Review: Less (Arthur Less, #1)
Gaby Meares
Arthur Less is about to turn 50. For someone who is looking down the barrel of turning 60, I found Arthur’s story resonated. I loved Arthur Less. I related to him, although on the surface we have very little in common: Less is gay, and a semi-successful writer, who has rubbed shoulders with the famous and infamous alike; I’m a heterosexual woman, middle class and happily married.
There are moments in our lives, particularly as we grow older, where we look back and wonder - did we make the right decisions? Those sliding-door moments. Greer captures this sense of regret, melancholy and grief, but adds a vein of humour that had me laugh out loud on many occasions (always awkward on a crowded train).
And then he floors you with something like this:
“He kisses - how do I explain it? Like someone in love. Like he has nothing to lose. Like someone who has just learned a foreign language and can use only the present tense and only the second person. Only now, only you. There are some men who have never been kissed like that. There are some men who discover, after Arthur Less, that they never will be again."

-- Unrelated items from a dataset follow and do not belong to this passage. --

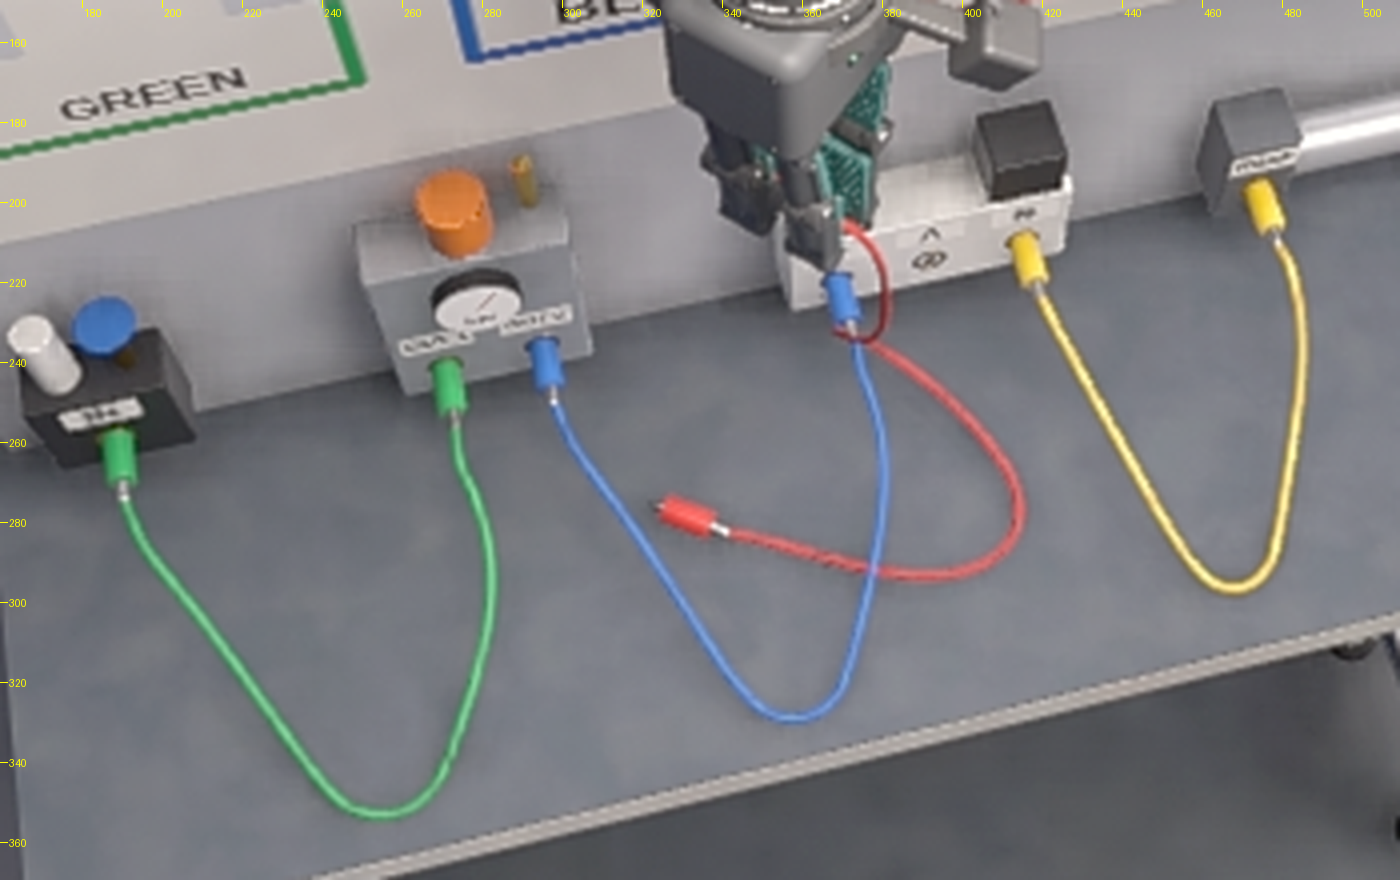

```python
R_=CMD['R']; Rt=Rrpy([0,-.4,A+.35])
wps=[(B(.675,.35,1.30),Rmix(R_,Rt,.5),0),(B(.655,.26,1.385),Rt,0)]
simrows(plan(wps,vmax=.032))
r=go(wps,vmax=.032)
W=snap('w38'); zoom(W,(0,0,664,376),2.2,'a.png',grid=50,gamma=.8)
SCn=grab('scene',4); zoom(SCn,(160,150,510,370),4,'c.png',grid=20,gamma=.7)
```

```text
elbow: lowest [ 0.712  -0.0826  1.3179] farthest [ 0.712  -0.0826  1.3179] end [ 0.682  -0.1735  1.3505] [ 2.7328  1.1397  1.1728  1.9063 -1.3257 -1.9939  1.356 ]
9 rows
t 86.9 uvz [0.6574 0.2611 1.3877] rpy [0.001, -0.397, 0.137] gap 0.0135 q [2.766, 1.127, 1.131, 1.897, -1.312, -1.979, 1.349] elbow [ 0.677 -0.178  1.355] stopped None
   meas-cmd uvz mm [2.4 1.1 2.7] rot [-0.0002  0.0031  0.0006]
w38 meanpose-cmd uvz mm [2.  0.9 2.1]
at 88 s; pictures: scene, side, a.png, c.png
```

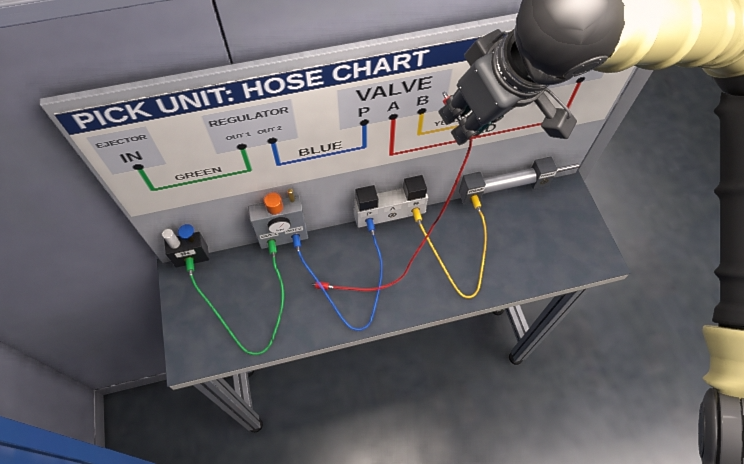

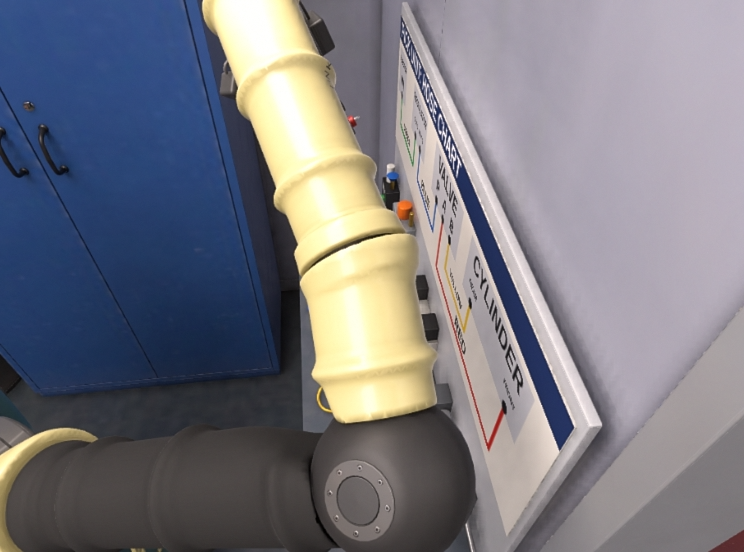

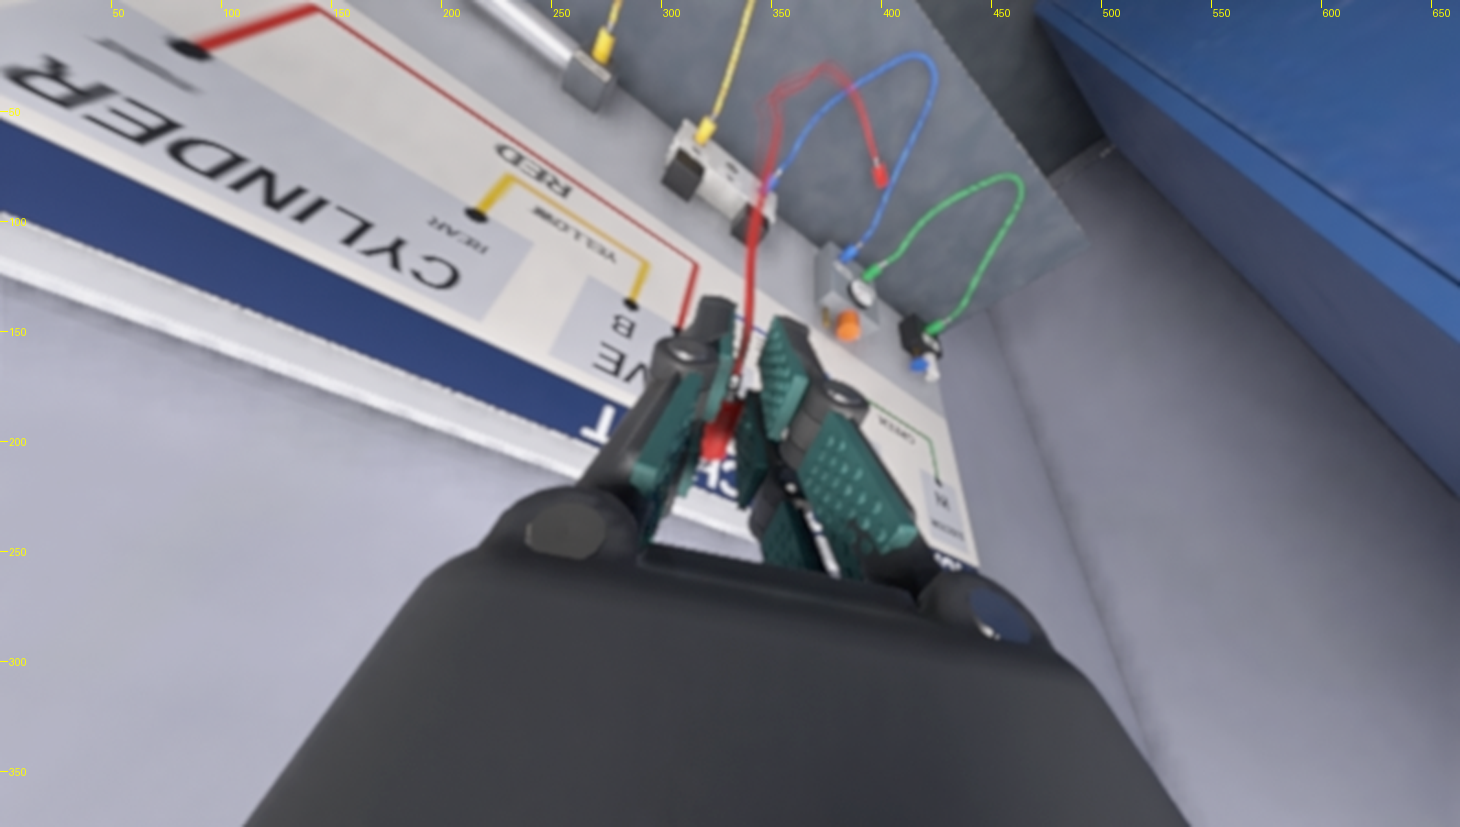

Greer is a master of figurative language. Here are two examples that I loved: “He finds himself awakening at dawn, when the sea is brightening but the sun still struggles in its bedclothes…” and as his memory lists all his mistakes and regrets: “His brain sits before its cash register again, charging him for old shames as if he has not paid before."
I’m not normally a fan of books that fall into the romantic comedy genre, but Less stole my heart!